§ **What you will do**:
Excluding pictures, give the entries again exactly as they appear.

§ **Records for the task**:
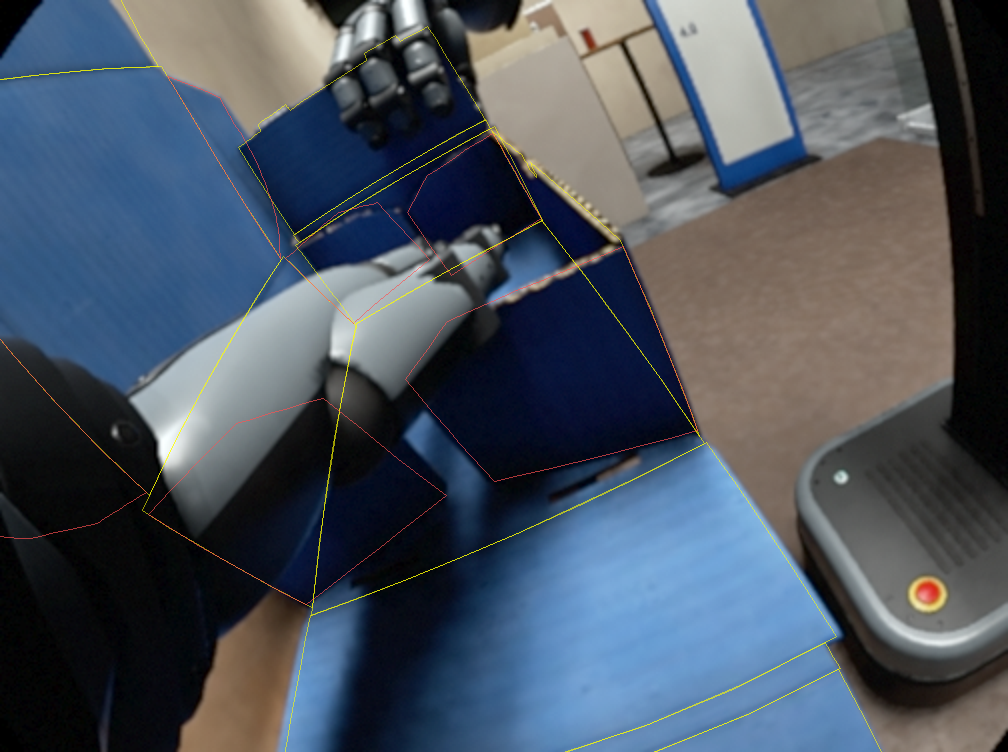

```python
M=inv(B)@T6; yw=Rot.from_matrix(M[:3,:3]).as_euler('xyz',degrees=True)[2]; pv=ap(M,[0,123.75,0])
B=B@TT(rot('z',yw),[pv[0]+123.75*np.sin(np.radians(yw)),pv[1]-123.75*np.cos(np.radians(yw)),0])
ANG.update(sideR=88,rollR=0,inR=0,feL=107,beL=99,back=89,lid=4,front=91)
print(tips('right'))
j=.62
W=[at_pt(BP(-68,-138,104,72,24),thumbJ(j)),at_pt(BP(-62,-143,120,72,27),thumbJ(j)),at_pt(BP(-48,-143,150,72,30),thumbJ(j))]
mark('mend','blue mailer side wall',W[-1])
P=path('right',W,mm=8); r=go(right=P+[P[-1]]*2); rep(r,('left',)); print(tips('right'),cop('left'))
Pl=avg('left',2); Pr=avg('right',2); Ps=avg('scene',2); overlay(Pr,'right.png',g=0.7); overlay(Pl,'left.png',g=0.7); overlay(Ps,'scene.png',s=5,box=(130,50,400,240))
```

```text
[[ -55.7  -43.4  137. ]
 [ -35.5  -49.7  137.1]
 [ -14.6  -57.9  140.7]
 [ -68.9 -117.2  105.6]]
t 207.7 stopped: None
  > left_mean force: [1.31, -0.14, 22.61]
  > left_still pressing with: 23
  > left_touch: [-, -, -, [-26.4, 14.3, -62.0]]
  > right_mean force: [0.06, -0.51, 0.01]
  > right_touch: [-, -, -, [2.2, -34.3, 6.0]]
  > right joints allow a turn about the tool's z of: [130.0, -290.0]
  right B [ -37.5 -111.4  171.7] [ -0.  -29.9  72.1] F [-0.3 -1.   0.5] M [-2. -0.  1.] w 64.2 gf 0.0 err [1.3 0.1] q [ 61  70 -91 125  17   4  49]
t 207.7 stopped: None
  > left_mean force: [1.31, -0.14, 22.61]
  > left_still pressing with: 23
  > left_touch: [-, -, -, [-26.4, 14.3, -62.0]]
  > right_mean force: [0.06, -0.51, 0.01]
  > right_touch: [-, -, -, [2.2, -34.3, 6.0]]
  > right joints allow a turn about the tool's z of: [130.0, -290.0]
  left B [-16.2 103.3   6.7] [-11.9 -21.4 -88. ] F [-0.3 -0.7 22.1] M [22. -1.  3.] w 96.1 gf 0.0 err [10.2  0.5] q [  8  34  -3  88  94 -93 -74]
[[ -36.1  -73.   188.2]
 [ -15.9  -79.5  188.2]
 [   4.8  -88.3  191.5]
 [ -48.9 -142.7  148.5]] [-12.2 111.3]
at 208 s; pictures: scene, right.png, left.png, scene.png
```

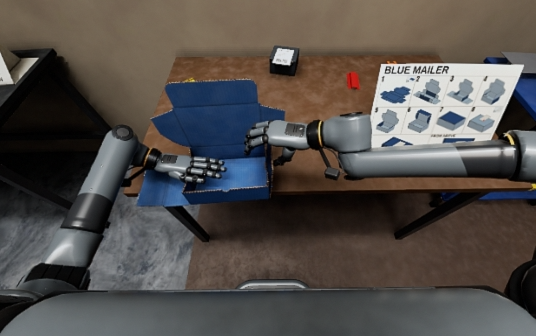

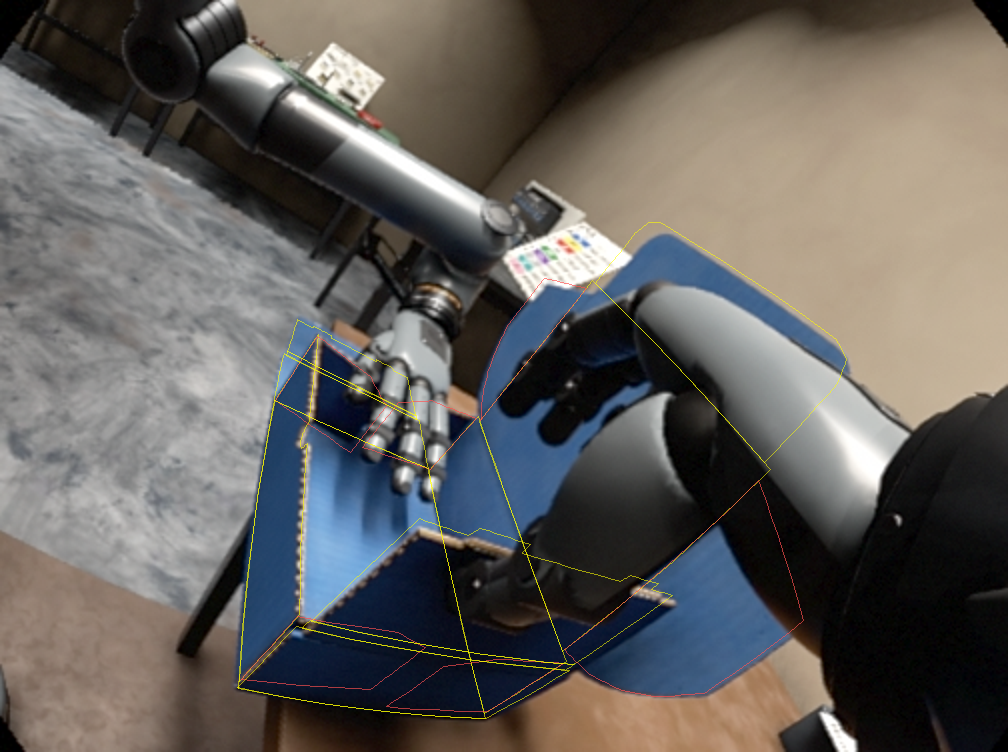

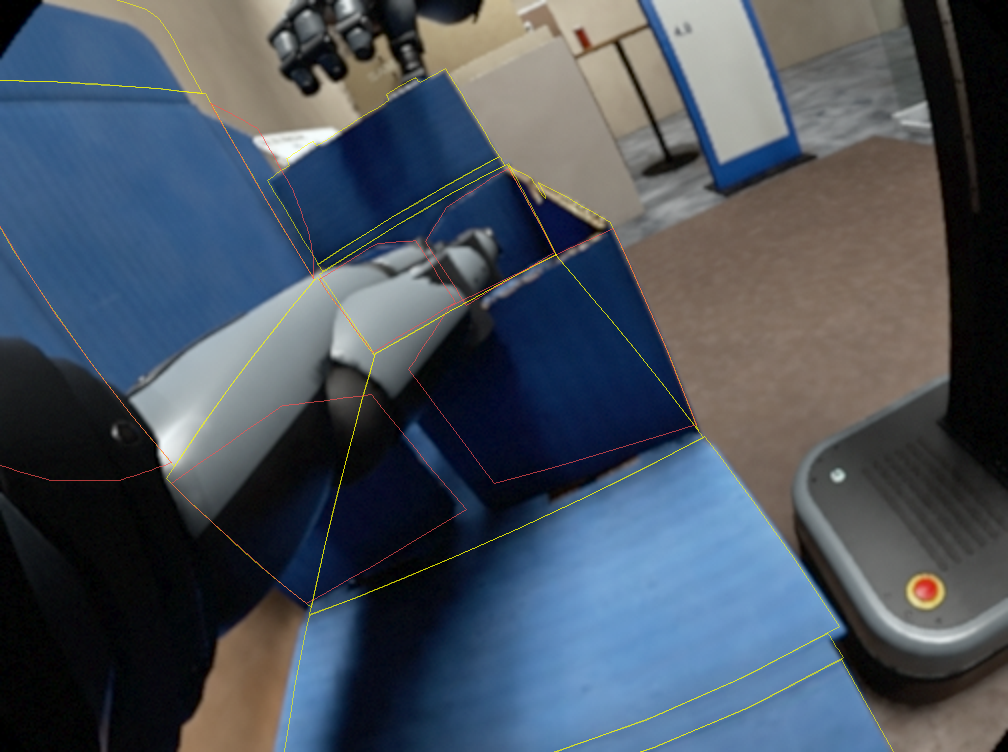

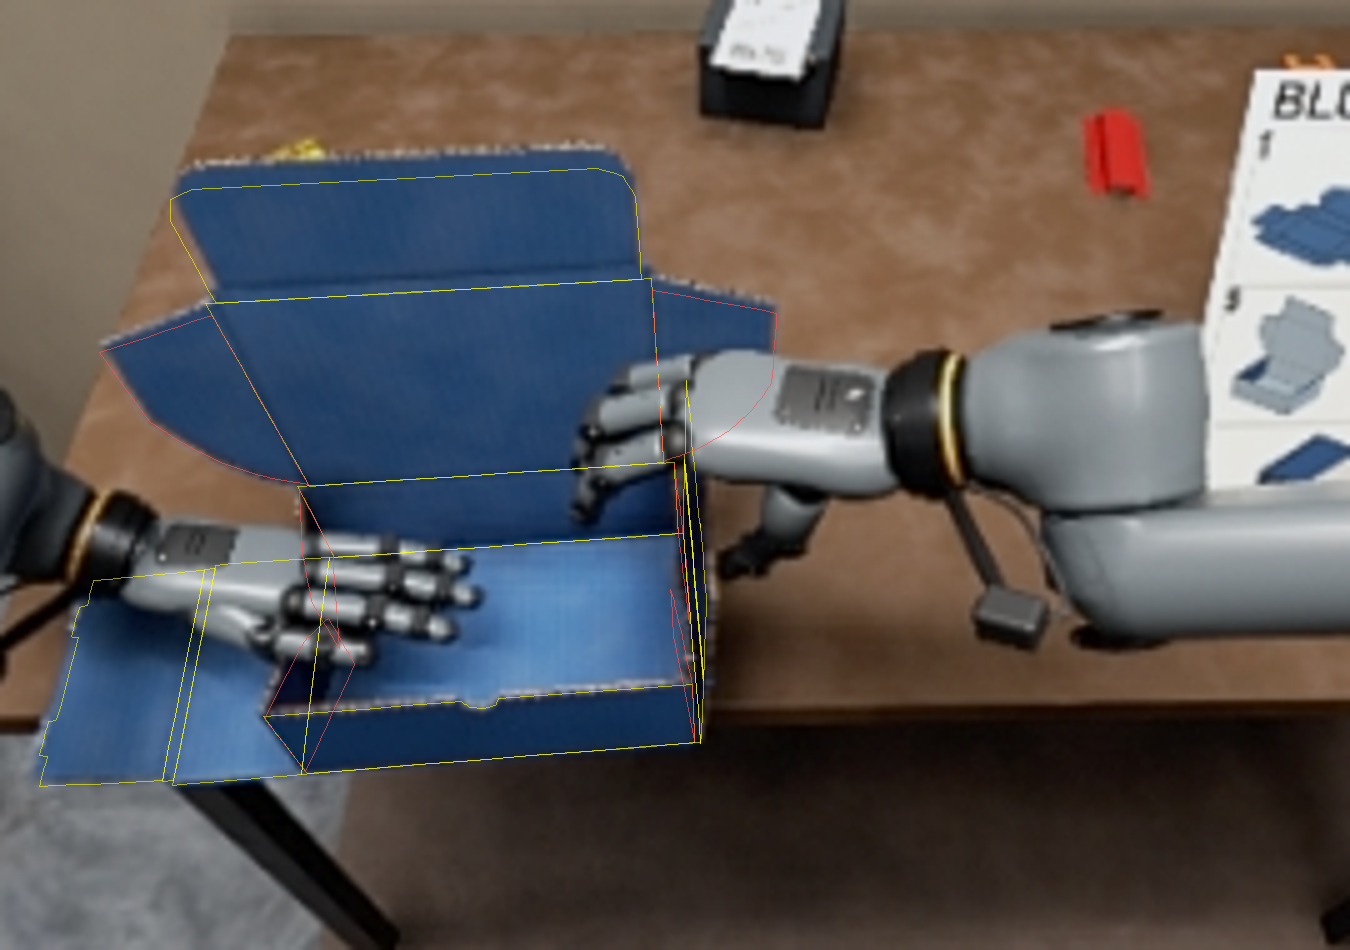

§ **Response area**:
```python
M=inv(B)@T6; yw=Rot.from_matrix(M[:3,:3]).as_euler('xyz',degrees=True)[2]; pv=ap(M,[0,123.75,0])
B=B@TT(rot('z',yw),[pv[0]+123.75*np.sin(np.radians(yw)),pv[1]-123.75*np.cos(np.radians(yw)),0])
ANG.update(sideR=88,rollR=0,inR=0,feL=107,beL=99,back=89,lid=4,front=91)
print(tips('right'))
j=.62
W=[at_pt(BP(-68,-138,104,72,24),thumbJ(j)),at_pt(BP(-62,-143,120,72,27),thumbJ(j)),at_pt(BP(-48,-143,150,72,30),thumbJ(j))]
mark('mend','blue mailer side wall',W[-1])
P=path('right',W,mm=8); r=go(right=P+[P[-1]]*2); rep(r,('left',)); print(tips('right'),cop('left'))
Pl=avg('left',2); Pr=avg('right',2); Ps=avg('scene',2); overlay(Pr,'right.png',g=0.7); overlay(Pl,'left.png',g=0.7); overlay(Ps,'scene.png',s=5,box=(130,50,400,240))
```

```text
[[ -55.7  -43.4  137. ]
 [ -35.5  -49.7  137.1]
 [ -14.6  -57.9  140.7]
 [ -68.9 -117.2  105.6]]
t 207.7 stopped: None
  > left_mean force: [1.31, -0.14, 22.61]
  > left_still pressing with: 23
  > left_touch: [-, -, -, [-26.4, 14.3, -62.0]]
  > right_mean force: [0.06, -0.51, 0.01]
  > right_touch: [-, -, -, [2.2, -34.3, 6.0]]
  > right joints allow a turn about the tool's z of: [130.0, -290.0]
  right B [ -37.5 -111.4  171.7] [ -0.  -29.9  72.1] F [-0.3 -1.   0.5] M [-2. -0.  1.] w 64.2 gf 0.0 err [1.3 0.1] q [ 61  70 -91 125  17   4  49]
t 207.7 stopped: None
  > left_mean force: [1.31, -0.14, 22.61]
  > left_still pressing with: 23
  > left_touch: [-, -, -, [-26.4, 14.3, -62.0]]
  > right_mean force: [0.06, -0.51, 0.01]
  > right_touch: [-, -, -, [2.2, -34.3, 6.0]]
  > right joints allow a turn about the tool's z of: [130.0, -290.0]
  left B [-16.2 103.3   6.7] [-11.9 -21.4 -88. ] F [-0.3 -0.7 22.1] M [22. -1.  3.] w 96.1 gf 0.0 err [10.2  0.5] q [  8  34  -3  88  94 -93 -74]
[[ -36.1  -73.   188.2]
 [ -15.9  -79.5  188.2]
 [   4.8  -88.3  191.5]
 [ -48.9 -142.7  148.5]] [-12.2 111.3]
at 208 s; pictures: scene, right.png, left.png, scene.png
```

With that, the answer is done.